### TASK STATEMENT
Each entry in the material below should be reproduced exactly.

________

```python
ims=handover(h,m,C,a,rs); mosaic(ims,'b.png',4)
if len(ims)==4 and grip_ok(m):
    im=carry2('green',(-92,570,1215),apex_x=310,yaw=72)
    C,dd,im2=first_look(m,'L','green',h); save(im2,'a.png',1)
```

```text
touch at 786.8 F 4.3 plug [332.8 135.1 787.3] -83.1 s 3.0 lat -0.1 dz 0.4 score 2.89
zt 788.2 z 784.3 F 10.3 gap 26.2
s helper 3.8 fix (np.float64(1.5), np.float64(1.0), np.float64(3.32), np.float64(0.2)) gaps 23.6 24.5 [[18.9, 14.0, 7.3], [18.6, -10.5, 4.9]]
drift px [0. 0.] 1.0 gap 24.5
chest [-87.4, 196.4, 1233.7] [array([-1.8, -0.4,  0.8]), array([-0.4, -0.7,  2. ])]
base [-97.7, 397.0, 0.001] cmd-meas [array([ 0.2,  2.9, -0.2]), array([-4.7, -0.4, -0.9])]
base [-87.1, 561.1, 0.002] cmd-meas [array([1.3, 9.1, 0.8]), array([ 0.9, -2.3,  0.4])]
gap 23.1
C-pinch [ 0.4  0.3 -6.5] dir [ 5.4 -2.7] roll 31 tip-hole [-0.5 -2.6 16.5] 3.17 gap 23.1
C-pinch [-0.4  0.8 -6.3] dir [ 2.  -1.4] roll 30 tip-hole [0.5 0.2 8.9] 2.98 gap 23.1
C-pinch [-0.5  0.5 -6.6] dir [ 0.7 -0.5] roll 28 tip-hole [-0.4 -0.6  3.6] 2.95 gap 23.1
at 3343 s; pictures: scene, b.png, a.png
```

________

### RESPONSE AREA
```python
ims=handover(h,m,C,a,rs); mosaic(ims,'b.png',4)
if len(ims)==4 and grip_ok(m):
    im=carry2('green',(-92,570,1215),apex_x=310,yaw=72)
    C,dd,im2=first_look(m,'L','green',h); save(im2,'a.png',1)
```

```text
touch at 786.8 F 4.3 plug [332.8 135.1 787.3] -83.1 s 3.0 lat -0.1 dz 0.4 score 2.89
zt 788.2 z 784.3 F 10.3 gap 26.2
s helper 3.8 fix (np.float64(1.5), np.float64(1.0), np.float64(3.32), np.float64(0.2)) gaps 23.6 24.5 [[18.9, 14.0, 7.3], [18.6, -10.5, 4.9]]
drift px [0. 0.] 1.0 gap 24.5
chest [-87.4, 196.4, 1233.7] [array([-1.8, -0.4,  0.8]), array([-0.4, -0.7,  2. ])]
base [-97.7, 397.0, 0.001] cmd-meas [array([ 0.2,  2.9, -0.2]), array([-4.7, -0.4, -0.9])]
base [-87.1, 561.1, 0.002] cmd-meas [array([1.3, 9.1, 0.8]), array([ 0.9, -2.3,  0.4])]
gap 23.1
C-pinch [ 0.4  0.3 -6.5] dir [ 5.4 -2.7] roll 31 tip-hole [-0.5 -2.6 16.5] 3.17 gap 23.1
C-pinch [-0.4  0.8 -6.3] dir [ 2.  -1.4] roll 30 tip-hole [0.5 0.2 8.9] 2.98 gap 23.1
C-pinch [-0.5  0.5 -6.6] dir [ 0.7 -0.5] roll 28 tip-hole [-0.4 -0.6  3.6] 2.95 gap 23.1
at 3343 s; pictures: scene, b.png, a.png
```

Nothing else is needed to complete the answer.